Dateline: 20 October 2017

Ukraine autumn


With the colours of autumn enhancing the day the road was perfect; lumpy bumpy, but traffic free. The silence, when stopped, and the engine off, was all consuming. Birds sang, the sun was warm but my thoughts were fixed on my dice.

The turn onto to this road was, according to the satnav, perfectly legitimate. But I had no internet connection and the route had been downloaded, not live, leaving an error of margin of two kilometres. Two kilometres away from the prescribed route and the screen was empty. No route, no position, nothing but birdsong, whispering leaves and me.

Even for Ukraine’s pseudo motorways, where people, dogs, cattle and chickens wander free, this road was not even close to pseudo.

The dice then. Left for even numbers, turn right for odd. Or should I trust to luck and road sign for Kovel and the Old Military Road.

An hour earlier I had pulled to another stop at the side of the road because on the motorway on to which I had just turned the traffic, an avalanche of steel  across three lanes, was travelling towards me at speed. ‘Not right’ said a voice in my head. And behind me airbrakes hissed bringing a twelve-wheeler to a halt.

Whilst I stared at the traffic, then at my sat nav and then at the traffic again the driver of the twelve-wheeler had arrived at my shoulder.

We used the language of transcontinental travellers everywhere. We looked at each other’s phones, scrolled left and right, mumbled, multiple use of the word describing Anglo Saxon sexual congress and then pointed out to each other that the three lane motorway coming towards us started in earnest just five hundred metres ahead. From that point, travelling west, it was a dual carriageway with no central barrier.

Simply a matter then, of waiting for a gap in the traffic, accelerating at speed for the said five hundred metres, bit of swerve and all would be well.

We agreed, in the same trans-continental language that this was the best way forward. But he would let me go first.

The gap in the traffic occurred, away with hard throttle in first, second and when the engine screamed to third; the swerve and all is tickety boo. In my mirror I saw the truck complete the manoeuvre to his satisfaction too.

An hour, and to the rich autumnal road on which I now sat astride Moto Gelato.

The trouble with navigating by dice is that you must follow the throw. You cannot throw two or more times to get a result you wish for; for you have no idea where the wish will take you. The rule is to follow the dice until a cross road or t-junction or dead end appears. Only then can you throw again.

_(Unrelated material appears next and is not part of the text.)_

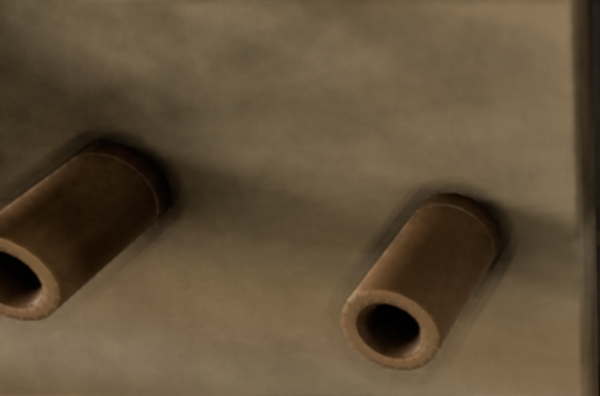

From road signs and my limited Ukrainian I thought there might be a village ahead. I would ask for directions perhaps, before the finality of the capricious dice.

A village, a shop and I’m up the steps into the store and in my finest English, babble of the road to Kovel, internet and sat nav.

A conversation ensues amongst the staff – one in mid-thirties who spoke of me as being an American before I corrected her, and the other in her sixties who had knowledge of nothing outside the village and what she saw on television.

But they did have internet. Except the password was unknown.

The shop’s sole customer took charge.

She is woman used to taking charge. Perhaps head of the village church council or Womens Institute, she is in here early-fifties, naturally blonde, make-up tastefully applied, a pillowy bosom and rounded posterior, plump, partially concealed by a smart black gilet, she takes my arm and propels me out of the shop

The road is crossed, I am gestured forward, with my arm still gripped, to a small building which, rather than being her home where she might offer me home made cake and tea, turns out to be an internet shop, here in the middle of the village in the middle of nowhere.

Control of the internet store is in the hands of a dark haired mousy looking girl, early twenties, who, once the problem is described, looks at me with pity thinking, no doubt, that age has encroached too far and this more than mature motorcycle traveller has completely lost his marbles. In addition to his dice and the internet.

A command from my blonde companion and my phone is connected to the Net. Maps appear, directions shown and voice of the GPS states ‘U-turn ahead’.

Interestingly, dice never offer the option of a u-turn.

Out of the shop, and I am delivered back to the motorcycle. Her hand is still firm on my arm; her other hand takes mine more gently. A brilliant white smile, and in the velvet contralto voice of an actress in semi-retirement, I am given, in English, a long, lingering and breathy ‘Gooooodbye English’

I ride away with joy, smiling at chance encounters in a small village in nowhere.